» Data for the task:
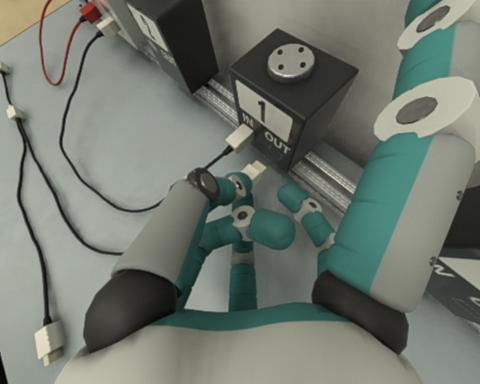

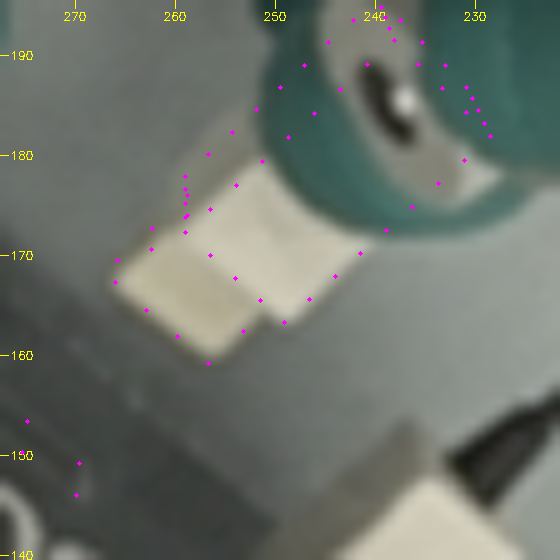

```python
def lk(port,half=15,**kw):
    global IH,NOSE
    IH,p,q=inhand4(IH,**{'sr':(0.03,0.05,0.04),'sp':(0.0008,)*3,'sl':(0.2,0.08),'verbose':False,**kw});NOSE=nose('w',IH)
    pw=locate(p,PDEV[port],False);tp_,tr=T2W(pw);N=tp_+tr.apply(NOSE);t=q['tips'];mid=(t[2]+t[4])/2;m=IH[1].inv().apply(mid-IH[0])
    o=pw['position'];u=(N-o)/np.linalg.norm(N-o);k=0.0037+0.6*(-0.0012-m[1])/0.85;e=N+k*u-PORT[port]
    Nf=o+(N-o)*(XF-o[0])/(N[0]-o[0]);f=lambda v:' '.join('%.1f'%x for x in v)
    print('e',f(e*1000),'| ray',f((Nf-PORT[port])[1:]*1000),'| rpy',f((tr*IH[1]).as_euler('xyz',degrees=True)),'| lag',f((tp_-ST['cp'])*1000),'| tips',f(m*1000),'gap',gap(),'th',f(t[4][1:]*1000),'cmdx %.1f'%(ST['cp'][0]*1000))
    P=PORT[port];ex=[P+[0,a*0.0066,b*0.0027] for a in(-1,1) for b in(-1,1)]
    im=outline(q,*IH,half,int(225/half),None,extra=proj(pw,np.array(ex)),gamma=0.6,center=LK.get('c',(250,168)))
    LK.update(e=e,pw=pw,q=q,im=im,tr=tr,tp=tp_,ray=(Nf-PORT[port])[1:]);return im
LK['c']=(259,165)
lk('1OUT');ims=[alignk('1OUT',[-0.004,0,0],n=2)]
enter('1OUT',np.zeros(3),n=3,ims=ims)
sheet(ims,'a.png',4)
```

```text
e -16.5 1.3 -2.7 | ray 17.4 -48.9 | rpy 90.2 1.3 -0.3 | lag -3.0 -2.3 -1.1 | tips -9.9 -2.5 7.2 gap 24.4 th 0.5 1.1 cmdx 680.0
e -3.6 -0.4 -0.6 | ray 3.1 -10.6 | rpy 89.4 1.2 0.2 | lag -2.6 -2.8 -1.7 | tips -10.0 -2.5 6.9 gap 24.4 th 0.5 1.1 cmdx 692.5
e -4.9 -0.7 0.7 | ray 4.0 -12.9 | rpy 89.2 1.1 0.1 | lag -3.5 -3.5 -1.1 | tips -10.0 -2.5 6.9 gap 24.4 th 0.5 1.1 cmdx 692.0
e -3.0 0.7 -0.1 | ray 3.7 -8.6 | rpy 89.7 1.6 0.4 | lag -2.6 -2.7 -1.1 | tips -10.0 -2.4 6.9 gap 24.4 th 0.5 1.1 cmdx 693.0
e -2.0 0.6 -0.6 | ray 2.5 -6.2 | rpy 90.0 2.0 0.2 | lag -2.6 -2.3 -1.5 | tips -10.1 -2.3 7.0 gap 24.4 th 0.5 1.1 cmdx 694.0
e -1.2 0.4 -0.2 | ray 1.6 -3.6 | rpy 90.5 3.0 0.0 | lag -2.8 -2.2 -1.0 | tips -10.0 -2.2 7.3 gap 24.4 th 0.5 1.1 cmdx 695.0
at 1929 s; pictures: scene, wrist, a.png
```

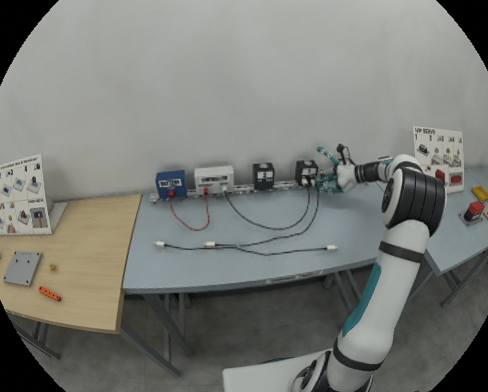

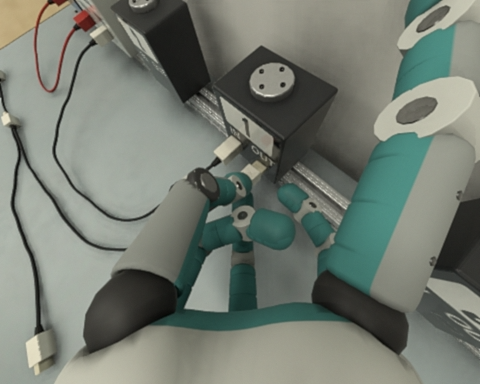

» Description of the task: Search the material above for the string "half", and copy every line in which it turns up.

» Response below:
def lk(port,half=15,**kw):
    im=outline(q,*IH,half,int(225/half),None,extra=proj(pw,np.array(ex)),gamma=0.6,center=LK.get('c',(250,168)))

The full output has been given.